FIG. 1 shows the cDNA of hTopI-α and the corresponding deduced amino acid sequence.

2 shows the cDNA of hTopI-α and the corresponding deduced amino acid sequence (continuation of the sequence shown in FIG. 1).

FIG. 3 shows the cDNA of hTopI-α and the corresponding deduced amino acid sequence (continuation of the sequence shown in FIG. 2).

FIG. 4 shows the cDNA of hTopI-α and the corresponding deduced amino acid sequence (continuation of the sequence shown in FIG. 3).

FIG. 5 shows the cDNA of hTopI-α and the corresponding deduced amino acid sequence (continuation of the sequence shown in FIG. 4).

FIG. 6 shows the cDNA of hTopI-α and the corresponding deduced amino acid sequence (continuation of the sequence shown in FIG. 5).

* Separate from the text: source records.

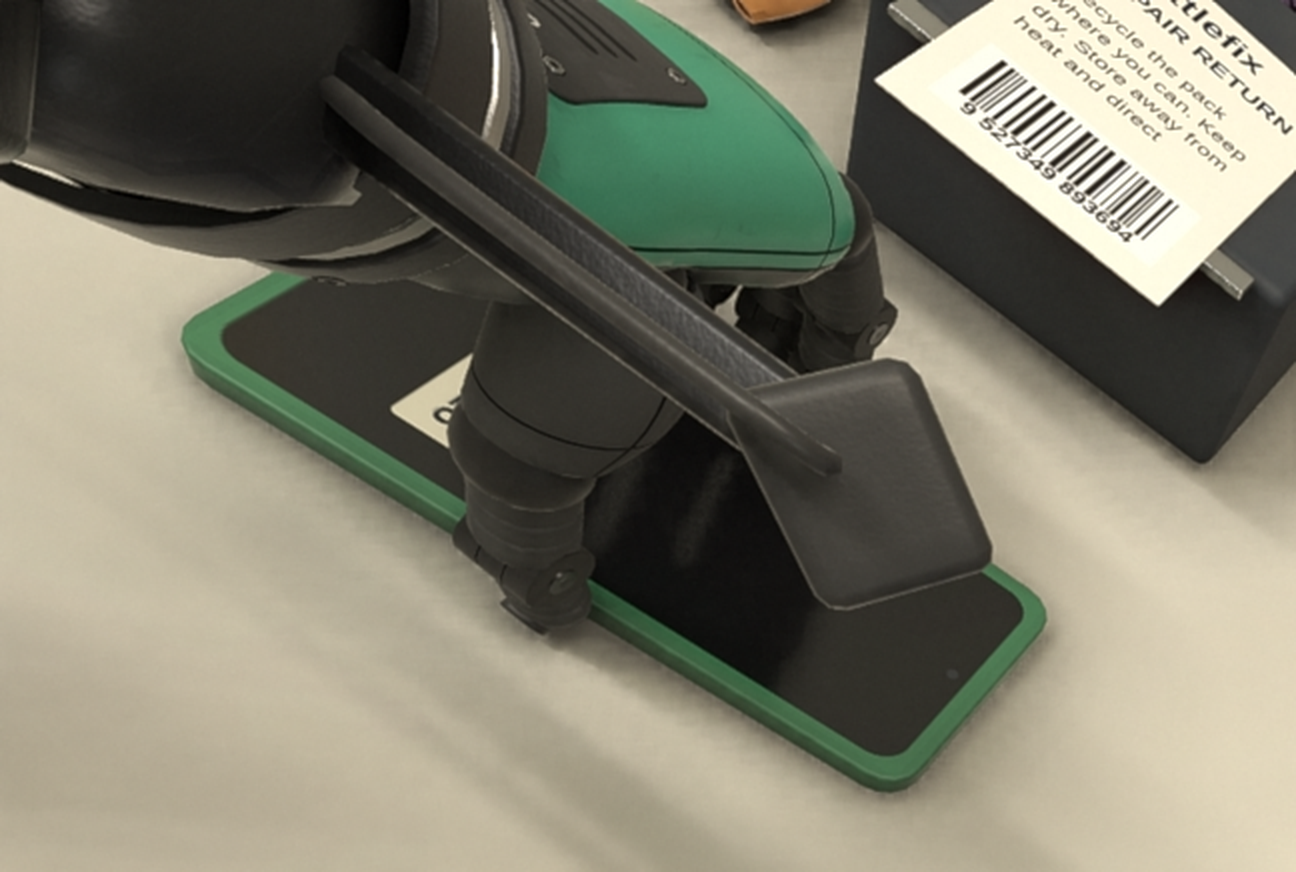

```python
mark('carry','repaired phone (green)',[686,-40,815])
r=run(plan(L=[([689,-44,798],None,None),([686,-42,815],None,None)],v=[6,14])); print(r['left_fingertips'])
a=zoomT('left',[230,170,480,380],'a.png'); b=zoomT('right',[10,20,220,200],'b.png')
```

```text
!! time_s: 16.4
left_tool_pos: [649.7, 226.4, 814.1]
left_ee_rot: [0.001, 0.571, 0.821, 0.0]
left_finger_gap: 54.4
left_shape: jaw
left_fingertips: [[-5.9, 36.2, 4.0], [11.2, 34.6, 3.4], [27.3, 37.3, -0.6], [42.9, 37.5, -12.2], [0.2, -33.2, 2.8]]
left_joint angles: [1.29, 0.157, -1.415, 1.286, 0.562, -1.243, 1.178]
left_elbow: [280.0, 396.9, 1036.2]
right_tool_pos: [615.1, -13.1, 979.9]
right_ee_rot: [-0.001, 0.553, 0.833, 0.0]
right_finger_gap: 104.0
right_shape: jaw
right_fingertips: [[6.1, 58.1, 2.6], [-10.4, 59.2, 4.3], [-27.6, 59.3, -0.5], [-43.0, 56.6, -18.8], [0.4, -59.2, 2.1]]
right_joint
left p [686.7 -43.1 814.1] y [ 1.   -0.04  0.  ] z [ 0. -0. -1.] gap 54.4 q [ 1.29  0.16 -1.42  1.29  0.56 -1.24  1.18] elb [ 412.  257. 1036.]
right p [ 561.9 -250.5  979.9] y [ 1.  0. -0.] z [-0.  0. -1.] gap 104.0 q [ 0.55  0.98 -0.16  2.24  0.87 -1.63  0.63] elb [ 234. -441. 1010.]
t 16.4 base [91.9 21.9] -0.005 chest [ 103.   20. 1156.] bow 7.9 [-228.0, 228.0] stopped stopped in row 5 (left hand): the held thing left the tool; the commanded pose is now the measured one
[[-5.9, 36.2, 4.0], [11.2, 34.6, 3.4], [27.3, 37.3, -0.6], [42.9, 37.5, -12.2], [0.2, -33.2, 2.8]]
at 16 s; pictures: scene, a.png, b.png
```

FIG. 7 shows the cDNA of hTopI-α and the corresponding deduced amino acid sequence (continuation of the sequence shown in FIG. 6).

FIG. 8 shows the cDNA of hTopI-α and the corresponding deduced amino acid sequence (continuation of the sequence shown in FIG. 7).

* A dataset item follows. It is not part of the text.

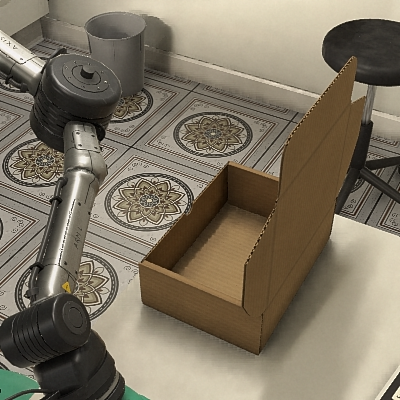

FIG. 9 shows a comparison of hTopI-α and human topoisomerase I at the amino acid level. The top line is hTop
I-α.

FIG. 10 shows a comparison of hTopI-α and human topoisomerase I at the amino acid level (continuation of FIG. 9). The upper line is hTopI-α.

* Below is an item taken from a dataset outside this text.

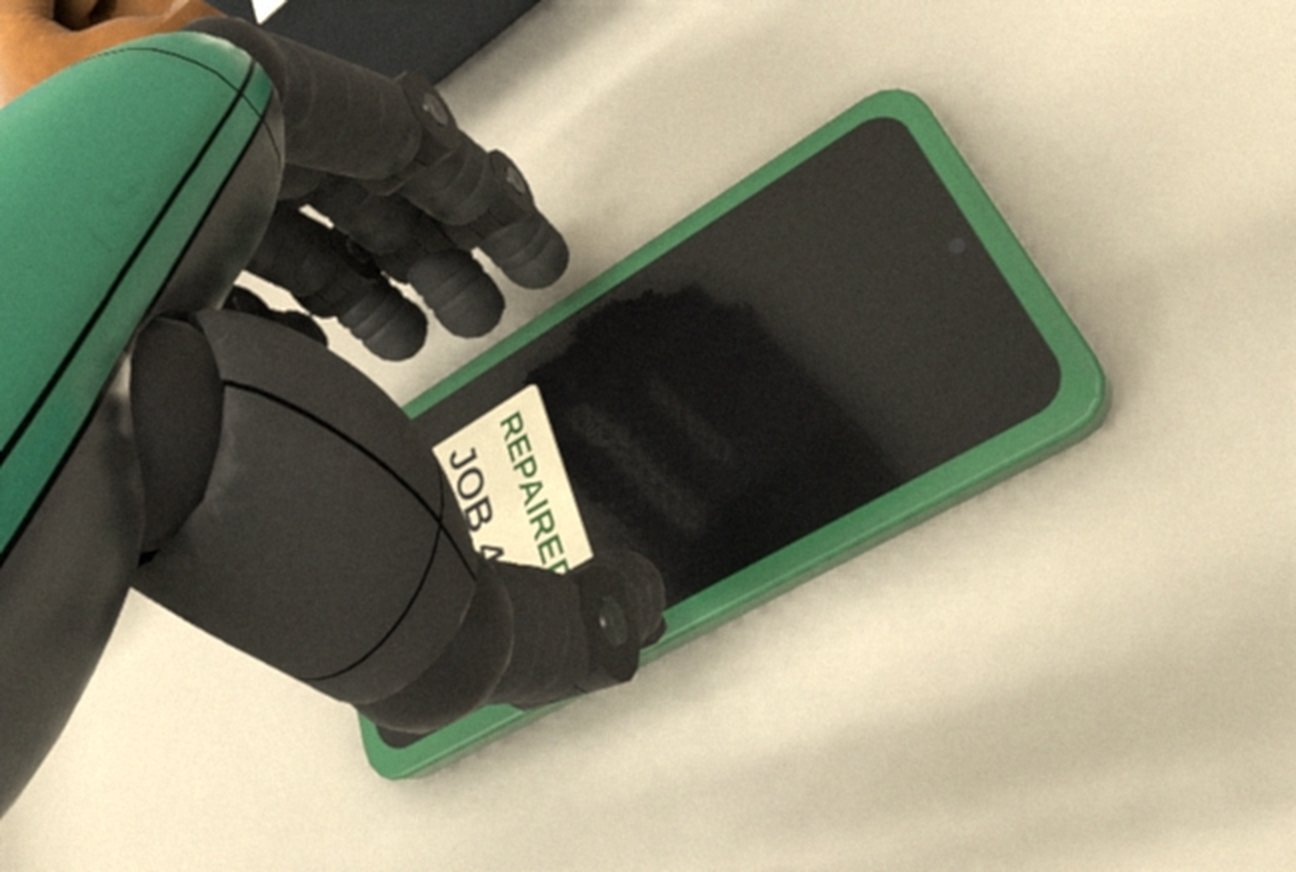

FIG. 11 shows a comparison of hTopI-α and human topoisomerase I at the amino acid level (continuation of FIG. 10). The upper line is hTopI-α.

 ────────────────────────────────────────────────── ─── Continued on front page (72) In-Fay Way Straw Vail Lane, No. 13524, Darnestown, Maryland, United States 20878 United States Mark 72. Potomac, Duffy Drive No. 15205 (72) Inventor Robert Di Fleischman USA 20008 Washington, D.C., Northwest No. 134, Woodley Road No. 2800 F-Term (Reference) 4B024 AA01 BA10 CA04 DA02 EA02 EA04 GA11 HA01 HA08 4C084 AA02 BA22 BA23 ZB26

Claims (1)

[Claims] 1. A method of treating a patient having a need to inhibit hTopI-α, wherein the patient has a therapeutically effective amount of: i) an hTopI- having the deduced amino acid sequence of Figures 1-8 (SEQ ID NO: 2). α polypeptides and fragments thereof,
Analogs and derivatives, and (ii) ATCC Deposit No. 7
A method comprising administering an antagonist / inhibitor to a polypeptide selected from the group consisting of a hTopI-α polypeptide encoded by the 5714 cDNA and fragments, analogs and derivatives of the polypeptide.